«…ее первый бал. Накануне Элизабет долго не могла уснуть: все мысли в ее хорошенькой головке были устремлены к завтрашнему вечеру, когда…»
«…тайком поглядывал на нее. Элизабет почувствовала, что краснеет, но не в силах была устоять перед магией этого взгляда. Наконец юноша…»
«…приняли меня за кого-то другого, капитан! Как вы смеете даже намекать на подобные вещи в присутствии леди? Я отказываюсь верить, что ваш батюшка не привил вам подобающих манер!
— Элизабет, я лишь…»
Отложив последний лист, Фэрнсуорт какое-то время задумчиво созерцал поверхность стола — некогда светло-коричневую, теперь испещренную пятнами кофе и чернильными кляксами. Эдварду Софтли хватило наглости прислать в «Миррор» повесть, которую сочли бы безнадежно устаревшей и во времена Остин. С салонной прозы он сбивался на слезливый романтизм, а все потуги на стилизацию сводились на нет манерой викторианского порнографа и вульгарным подбором слов.
Трудность заключалась в том, что читатели «Миррор» отстояли в умственном отношении еще дальше — тысячелетия на три, не меньше.
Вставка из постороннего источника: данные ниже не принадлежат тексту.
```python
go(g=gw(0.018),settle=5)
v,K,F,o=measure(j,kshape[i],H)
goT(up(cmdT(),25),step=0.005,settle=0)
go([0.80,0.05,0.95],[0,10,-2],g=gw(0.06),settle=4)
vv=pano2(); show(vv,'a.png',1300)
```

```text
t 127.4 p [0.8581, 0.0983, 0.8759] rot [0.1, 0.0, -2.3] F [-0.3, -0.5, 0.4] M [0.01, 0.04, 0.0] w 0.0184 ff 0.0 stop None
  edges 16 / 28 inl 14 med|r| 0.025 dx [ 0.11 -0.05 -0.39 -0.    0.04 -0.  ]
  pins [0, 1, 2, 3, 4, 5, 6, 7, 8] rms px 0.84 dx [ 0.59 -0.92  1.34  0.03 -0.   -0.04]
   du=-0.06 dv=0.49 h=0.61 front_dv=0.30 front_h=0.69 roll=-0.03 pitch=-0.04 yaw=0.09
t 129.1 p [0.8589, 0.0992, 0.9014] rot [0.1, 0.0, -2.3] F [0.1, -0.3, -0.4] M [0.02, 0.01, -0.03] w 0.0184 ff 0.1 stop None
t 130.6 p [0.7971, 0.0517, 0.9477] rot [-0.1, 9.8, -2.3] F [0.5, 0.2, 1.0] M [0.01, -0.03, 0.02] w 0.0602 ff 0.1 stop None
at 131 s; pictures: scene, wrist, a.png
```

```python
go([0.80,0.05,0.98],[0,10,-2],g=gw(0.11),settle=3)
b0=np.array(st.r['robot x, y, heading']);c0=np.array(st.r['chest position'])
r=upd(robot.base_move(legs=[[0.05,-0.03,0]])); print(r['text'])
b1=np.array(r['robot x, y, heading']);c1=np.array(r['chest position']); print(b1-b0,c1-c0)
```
А значит, мистер Софтли имел немалые шансы на успех.
По крайней мере, в тексте было на удивление мало ошибок.
Через мгновение Фэрнсуорт скривился, внезапно осознав: ошибок не было вообще. В каком-то смысле существование этой повести оскорбляло литературу больше, чем мемуары старого резонера или вирши о котятах. В их случае форма и содержание хотя бы находились в убогой гармонии. «Искусство любви» же напоминало сгнившего кадавра, на которого натянули свежую синтетическую кожу. Впрочем, до их появления оставалось всего ничего, если верить ученым.
Фэрнсуорт нехотя поднялся и мелкими шажками заковылял к кабинету главного редактора. Соня опять смерила его взглядом. Да, я костлявый и лысый, а руки мои дрожат. Но ты и представить не можешь, как я называю одну шлюху из Бронкса, когда вколачиваю ее в кровать. Тебе бы имя показалось знакомым.
И никакой блузки на тебе нет. Ни вишневой, ни сливовой.
Из-за двери Главного, забранной матовым стеклом, просачивался привычный запах плохого пищеварения и спиртного — тоже плохого. Звуков, однако, не доносилось — и Фэрнсуорт никак не мог определиться, к добру это или нет. Но все же постучал. И, подождав немного, вошел.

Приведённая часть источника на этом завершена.